Moreover, these two points may — I venture to suggest — be in fact be one and the same. The same default and occasionally unreflective approach to rights which has in the past seen limitation as a general and catch-all good (and against which Vermeule weighs not only the ‘Publius Paradox’ but a more general — and attractive — intuition that the government must be able to govern) is in many cases migrating from the traditional liberal conception of rights to a much thicker suite of social and economic rights, in which the alleged separation of the right from the good can no longer be sustained. In doing so, it is likely to find itself increasingly sympathetic to Vermeule’s core claim, if not to the circumstances in which he deploys it.

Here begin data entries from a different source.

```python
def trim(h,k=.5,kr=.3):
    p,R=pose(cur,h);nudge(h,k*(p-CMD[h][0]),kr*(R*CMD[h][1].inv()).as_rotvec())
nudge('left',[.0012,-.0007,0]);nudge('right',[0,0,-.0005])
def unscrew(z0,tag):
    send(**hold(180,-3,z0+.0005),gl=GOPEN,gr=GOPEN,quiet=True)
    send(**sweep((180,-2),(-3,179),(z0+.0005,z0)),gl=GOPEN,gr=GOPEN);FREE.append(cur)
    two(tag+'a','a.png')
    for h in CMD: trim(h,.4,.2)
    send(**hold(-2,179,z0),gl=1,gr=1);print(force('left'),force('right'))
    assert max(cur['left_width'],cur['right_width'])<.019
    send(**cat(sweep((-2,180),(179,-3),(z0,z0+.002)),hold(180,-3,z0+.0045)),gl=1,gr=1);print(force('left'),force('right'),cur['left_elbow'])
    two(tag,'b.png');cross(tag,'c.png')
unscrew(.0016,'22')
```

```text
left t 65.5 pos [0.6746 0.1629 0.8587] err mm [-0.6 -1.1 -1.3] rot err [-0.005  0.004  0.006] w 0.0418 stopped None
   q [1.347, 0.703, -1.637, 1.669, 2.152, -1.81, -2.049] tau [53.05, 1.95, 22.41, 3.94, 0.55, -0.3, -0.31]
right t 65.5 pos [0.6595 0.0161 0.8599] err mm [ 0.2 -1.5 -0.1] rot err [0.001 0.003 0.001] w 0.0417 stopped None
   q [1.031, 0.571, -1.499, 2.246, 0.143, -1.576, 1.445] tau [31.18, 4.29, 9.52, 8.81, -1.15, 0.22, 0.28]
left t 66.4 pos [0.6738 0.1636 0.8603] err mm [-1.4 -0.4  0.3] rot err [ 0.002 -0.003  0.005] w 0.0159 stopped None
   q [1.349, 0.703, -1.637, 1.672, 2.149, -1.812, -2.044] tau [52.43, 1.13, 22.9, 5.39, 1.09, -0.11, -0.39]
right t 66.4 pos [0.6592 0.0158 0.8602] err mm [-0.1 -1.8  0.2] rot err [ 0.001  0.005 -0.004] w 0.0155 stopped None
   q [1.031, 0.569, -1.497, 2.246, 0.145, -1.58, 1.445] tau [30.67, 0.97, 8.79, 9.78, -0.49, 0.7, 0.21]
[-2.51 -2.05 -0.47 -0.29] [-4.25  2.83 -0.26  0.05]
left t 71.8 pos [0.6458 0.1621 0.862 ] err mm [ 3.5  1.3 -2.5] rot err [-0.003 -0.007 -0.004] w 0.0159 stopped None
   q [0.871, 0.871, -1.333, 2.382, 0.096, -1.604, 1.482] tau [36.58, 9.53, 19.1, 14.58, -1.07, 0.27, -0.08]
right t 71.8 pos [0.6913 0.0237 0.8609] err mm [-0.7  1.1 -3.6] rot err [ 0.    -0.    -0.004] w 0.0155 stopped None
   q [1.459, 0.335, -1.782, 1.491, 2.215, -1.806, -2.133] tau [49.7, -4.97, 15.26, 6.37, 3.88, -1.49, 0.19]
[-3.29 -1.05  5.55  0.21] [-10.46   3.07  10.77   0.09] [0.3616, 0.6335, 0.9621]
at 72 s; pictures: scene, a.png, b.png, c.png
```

And if, as seems to have happened here, the ‘natural circumstances’ from which Vermeule began can quickly expand to encompass more prosaic scenarios, in which no threat to the existence of the state is perceptible, why could we not equally say — for example — that the executive must have the power to redistribute property so as to secure the future of a society which material inequality threatens to tear asunder? If the example seems farfetched, or contrary to the spirit of Paradox, this seems to me only to confirm, first, the point that these discussions should — as far as possible — be made in relation to specific powers (or specific limits on powers) and, second, the need to marry arguments against certain constitutional arrangements with arguments for their converse.